Depuis que le festival ne peut plus se tenir à Tombouctou, avec des amis nous avons cette idée que les Américains ont appelée « Festival in exil » ou festival en exil. L’idée c’était de permettre à nos artistes de s’exprimer au moment où ils étaient interdits de chanter, de danser à Tombouctou, c’était le moyen de leur donner l’occasion de s’affirmer, d’exister et de croire en l’avenir. Donc, on a eu la chance d’être invités avec nos artistes un peu partout dans le monde, de l’Amérique au Japon en passant par certains pays européens, de 2012 à maintenant. Partout on a été bien accueilli et le monde entier était horrifié par ce qui arrivait chez nous. Chacun avait envie de manifester sa solidarité envers la culture, car la musique est la première victime. C’était notre façon de résister dans la non violence pour dire non. On ne peut pas empêcher aux griots maliens de chanter. Et comme j’ai l’habitude de le dire à Tombouctou, notre objectif et notre désir, c’est de retourner sur nos dunes à Essakane. Après cette caravane, on est partis vers les refugiés et dans d’autres villes maliennes pour jouer notre partition dans le processus de paix.

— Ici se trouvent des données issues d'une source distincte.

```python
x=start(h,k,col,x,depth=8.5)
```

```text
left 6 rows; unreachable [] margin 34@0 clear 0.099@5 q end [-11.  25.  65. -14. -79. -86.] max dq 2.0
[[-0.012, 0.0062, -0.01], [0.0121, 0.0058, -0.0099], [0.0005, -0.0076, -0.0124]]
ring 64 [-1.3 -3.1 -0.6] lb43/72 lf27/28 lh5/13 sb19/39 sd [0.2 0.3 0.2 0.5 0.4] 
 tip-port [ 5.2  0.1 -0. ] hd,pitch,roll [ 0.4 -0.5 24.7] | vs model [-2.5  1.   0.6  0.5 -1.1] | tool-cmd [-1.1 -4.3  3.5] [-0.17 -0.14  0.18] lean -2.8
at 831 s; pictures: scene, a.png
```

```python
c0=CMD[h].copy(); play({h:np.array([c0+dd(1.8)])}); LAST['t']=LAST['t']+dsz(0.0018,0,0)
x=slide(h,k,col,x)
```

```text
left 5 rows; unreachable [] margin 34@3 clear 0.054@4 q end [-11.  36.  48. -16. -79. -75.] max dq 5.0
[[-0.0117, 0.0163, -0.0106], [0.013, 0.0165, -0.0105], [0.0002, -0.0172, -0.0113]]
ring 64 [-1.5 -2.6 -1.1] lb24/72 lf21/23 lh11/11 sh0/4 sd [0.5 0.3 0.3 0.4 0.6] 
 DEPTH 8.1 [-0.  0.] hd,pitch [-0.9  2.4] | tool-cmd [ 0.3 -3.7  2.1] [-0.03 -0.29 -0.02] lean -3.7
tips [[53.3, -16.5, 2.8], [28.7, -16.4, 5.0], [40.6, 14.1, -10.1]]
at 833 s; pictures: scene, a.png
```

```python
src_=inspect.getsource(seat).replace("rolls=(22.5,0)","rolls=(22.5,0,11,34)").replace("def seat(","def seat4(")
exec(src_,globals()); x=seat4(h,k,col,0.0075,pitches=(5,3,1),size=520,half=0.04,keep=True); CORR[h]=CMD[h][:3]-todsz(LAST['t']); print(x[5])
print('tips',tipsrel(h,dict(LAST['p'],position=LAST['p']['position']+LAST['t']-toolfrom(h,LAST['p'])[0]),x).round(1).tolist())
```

Au dernier festival de Sélingué, un groupe portant votre nom s’est produit, parlez-nous un peu de ce groupe ?

En réalité, le groupe ne porte pas mon nom même si c’est moi qui ait eu l’idée, le groupe s’appelle « Mali Kanw » c’est-à- dire les voix du Mali. A l’expérience, on s’est rendu compte que chaque fois qu’on va à l’extérieur, les gens nous demandent de leur montrer la richesse de la culture malienne. Tu es obligé de prendre un groupe dans toutes les ethnies qui composent le peuple malien, ce qui nécessiterait une centaine de personnes pour réaliser ça. C’est ainsi qu’on a décidé de créer un groupe avec le maximum de représentativité des différents courants culturels et linguistiques. Ce groupe a émerveillé nos amis hollandais, qui souhaiteraient le voir se produire chez eux, et nous allons en profiter pour faire le tour de l’Europe pour donner la vraie image du Mali à partir de fin juin. En attendant de retourner à Tombouctou.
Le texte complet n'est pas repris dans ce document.